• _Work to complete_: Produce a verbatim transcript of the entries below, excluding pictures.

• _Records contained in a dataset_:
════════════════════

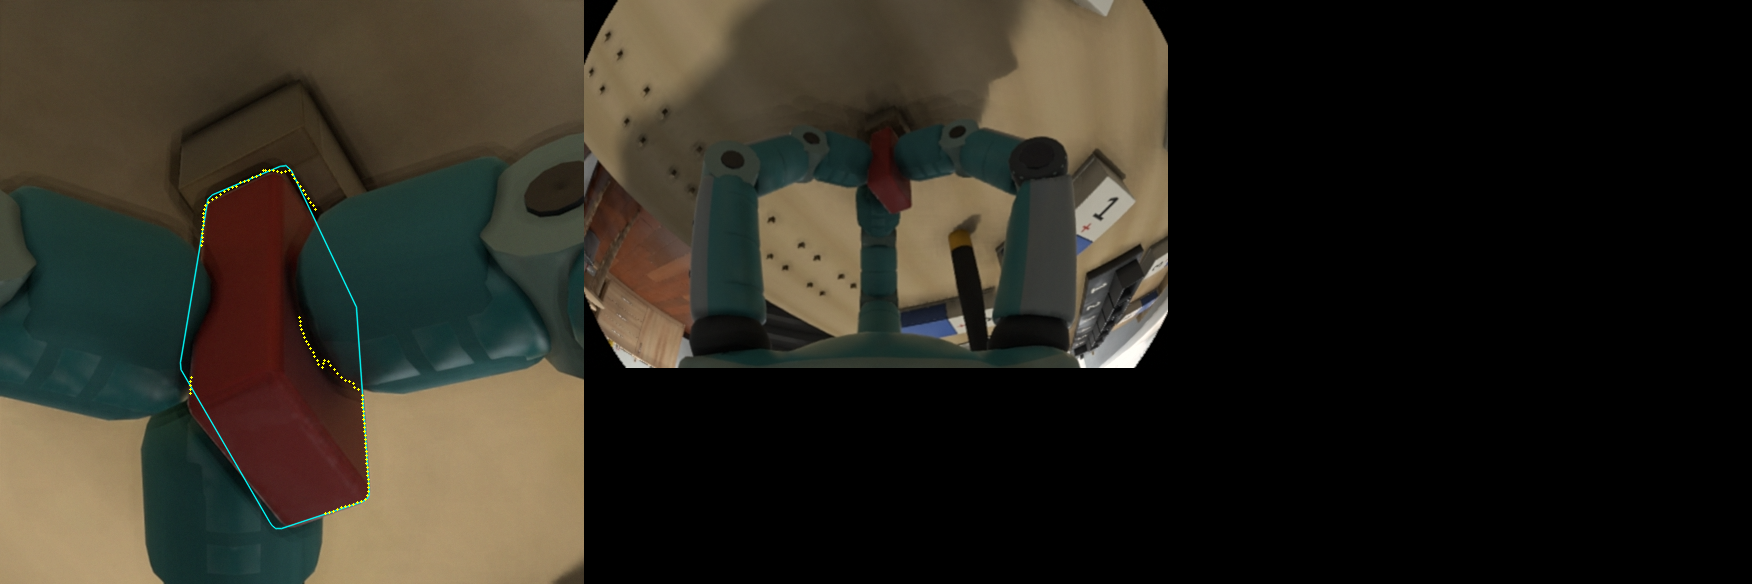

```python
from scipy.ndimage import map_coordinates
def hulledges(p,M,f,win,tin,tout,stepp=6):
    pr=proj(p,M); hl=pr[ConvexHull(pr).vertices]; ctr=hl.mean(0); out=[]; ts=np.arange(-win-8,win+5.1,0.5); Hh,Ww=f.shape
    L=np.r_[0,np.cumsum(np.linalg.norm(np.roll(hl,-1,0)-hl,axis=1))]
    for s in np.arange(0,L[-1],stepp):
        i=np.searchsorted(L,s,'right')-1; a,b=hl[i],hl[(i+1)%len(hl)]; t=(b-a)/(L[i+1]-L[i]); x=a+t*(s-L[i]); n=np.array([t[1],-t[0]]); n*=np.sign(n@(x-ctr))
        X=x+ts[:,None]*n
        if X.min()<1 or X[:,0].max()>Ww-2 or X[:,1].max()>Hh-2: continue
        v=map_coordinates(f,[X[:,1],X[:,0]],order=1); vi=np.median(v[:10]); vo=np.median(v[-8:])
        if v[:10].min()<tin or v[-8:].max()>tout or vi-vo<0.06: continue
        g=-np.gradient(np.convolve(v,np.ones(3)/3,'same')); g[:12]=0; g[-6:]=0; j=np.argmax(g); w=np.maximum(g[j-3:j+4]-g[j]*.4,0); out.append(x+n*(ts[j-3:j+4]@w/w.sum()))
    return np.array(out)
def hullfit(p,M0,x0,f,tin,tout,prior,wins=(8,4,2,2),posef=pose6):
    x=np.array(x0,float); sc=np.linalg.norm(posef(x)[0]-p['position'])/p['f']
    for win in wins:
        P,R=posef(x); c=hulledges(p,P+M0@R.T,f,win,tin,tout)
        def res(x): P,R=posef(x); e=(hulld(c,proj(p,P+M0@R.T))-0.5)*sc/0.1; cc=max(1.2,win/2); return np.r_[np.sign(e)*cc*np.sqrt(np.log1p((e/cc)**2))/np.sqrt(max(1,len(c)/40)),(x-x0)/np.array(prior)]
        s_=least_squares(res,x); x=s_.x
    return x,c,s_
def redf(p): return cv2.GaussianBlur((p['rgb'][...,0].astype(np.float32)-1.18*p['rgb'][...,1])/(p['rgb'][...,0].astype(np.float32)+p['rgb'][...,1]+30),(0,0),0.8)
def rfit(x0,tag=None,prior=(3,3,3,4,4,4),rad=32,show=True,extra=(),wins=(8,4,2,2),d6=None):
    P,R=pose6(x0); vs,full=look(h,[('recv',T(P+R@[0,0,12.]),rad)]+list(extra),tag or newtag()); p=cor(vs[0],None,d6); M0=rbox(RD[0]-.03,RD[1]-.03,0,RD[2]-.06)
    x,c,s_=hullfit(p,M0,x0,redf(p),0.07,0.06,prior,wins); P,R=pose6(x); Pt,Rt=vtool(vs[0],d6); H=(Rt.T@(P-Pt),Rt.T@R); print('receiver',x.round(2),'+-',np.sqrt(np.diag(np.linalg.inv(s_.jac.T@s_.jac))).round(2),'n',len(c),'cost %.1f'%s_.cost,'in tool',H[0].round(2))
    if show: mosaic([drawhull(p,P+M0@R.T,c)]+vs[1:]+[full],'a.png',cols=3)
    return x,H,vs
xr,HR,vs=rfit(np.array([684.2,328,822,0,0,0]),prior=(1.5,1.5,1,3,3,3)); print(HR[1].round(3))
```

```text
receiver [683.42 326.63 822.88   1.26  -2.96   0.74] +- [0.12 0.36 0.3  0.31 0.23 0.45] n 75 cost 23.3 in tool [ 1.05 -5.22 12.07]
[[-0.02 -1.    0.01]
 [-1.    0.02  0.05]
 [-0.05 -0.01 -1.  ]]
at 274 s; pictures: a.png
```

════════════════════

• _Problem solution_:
```python
from scipy.ndimage import map_coordinates
def hulledges(p,M,f,win,tin,tout,stepp=6):
    pr=proj(p,M); hl=pr[ConvexHull(pr).vertices]; ctr=hl.mean(0); out=[]; ts=np.arange(-win-8,win+5.1,0.5); Hh,Ww=f.shape
    L=np.r_[0,np.cumsum(np.linalg.norm(np.roll(hl,-1,0)-hl,axis=1))]
    for s in np.arange(0,L[-1],stepp):
        i=np.searchsorted(L,s,'right')-1; a,b=hl[i],hl[(i+1)%len(hl)]; t=(b-a)/(L[i+1]-L[i]); x=a+t*(s-L[i]); n=np.array([t[1],-t[0]]); n*=np.sign(n@(x-ctr))
        X=x+ts[:,None]*n
        if X.min()<1 or X[:,0].max()>Ww-2 or X[:,1].max()>Hh-2: continue
        v=map_coordinates(f,[X[:,1],X[:,0]],order=1); vi=np.median(v[:10]); vo=np.median(v[-8:])
        if v[:10].min()<tin or v[-8:].max()>tout or vi-vo<0.06: continue
        g=-np.gradient(np.convolve(v,np.ones(3)/3,'same')); g[:12]=0; g[-6:]=0; j=np.argmax(g); w=np.maximum(g[j-3:j+4]-g[j]*.4,0); out.append(x+n*(ts[j-3:j+4]@w/w.sum()))
    return np.array(out)
def hullfit(p,M0,x0,f,tin,tout,prior,wins=(8,4,2,2),posef=pose6):
    x=np.array(x0,float); sc=np.linalg.norm(posef(x)[0]-p['position'])/p['f']
    for win in wins:
        P,R=posef(x); c=hulledges(p,P+M0@R.T,f,win,tin,tout)
        def res(x): P,R=posef(x); e=(hulld(c,proj(p,P+M0@R.T))-0.5)*sc/0.1; cc=max(1.2,win/2); return np.r_[np.sign(e)*cc*np.sqrt(np.log1p((e/cc)**2))/np.sqrt(max(1,len(c)/40)),(x-x0)/np.array(prior)]
        s_=least_squares(res,x); x=s_.x
    return x,c,s_
def redf(p): return cv2.GaussianBlur((p['rgb'][...,0].astype(np.float32)-1.18*p['rgb'][...,1])/(p['rgb'][...,0].astype(np.float32)+p['rgb'][...,1]+30),(0,0),0.8)
def rfit(x0,tag=None,prior=(3,3,3,4,4,4),rad=32,show=True,extra=(),wins=(8,4,2,2),d6=None):
    P,R=pose6(x0); vs,full=look(h,[('recv',T(P+R@[0,0,12.]),rad)]+list(extra),tag or newtag()); p=cor(vs[0],None,d6); M0=rbox(RD[0]-.03,RD[1]-.03,0,RD[2]-.06)
    x,c,s_=hullfit(p,M0,x0,redf(p),0.07,0.06,prior,wins); P,R=pose6(x); Pt,Rt=vtool(vs[0],d6); H=(Rt.T@(P-Pt),Rt.T@R); print('receiver',x.round(2),'+-',np.sqrt(np.diag(np.linalg.inv(s_.jac.T@s_.jac))).round(2),'n',len(c),'cost %.1f'%s_.cost,'in tool',H[0].round(2))
    if show: mosaic([drawhull(p,P+M0@R.T,c)]+vs[1:]+[full],'a.png',cols=3)
    return x,H,vs
xr,HR,vs=rfit(np.array([684.2,328,822,0,0,0]),prior=(1.5,1.5,1,3,3,3)); print(HR[1].round(3))
```

```text
receiver [683.42 326.63 822.88   1.26  -2.96   0.74] +- [0.12 0.36 0.3  0.31 0.23 0.45] n 75 cost 23.3 in tool [ 1.05 -5.22 12.07]
[[-0.02 -1.    0.01]
 [-1.    0.02  0.05]
 [-0.05 -0.01 -1.  ]]
at 274 s; pictures: a.png
```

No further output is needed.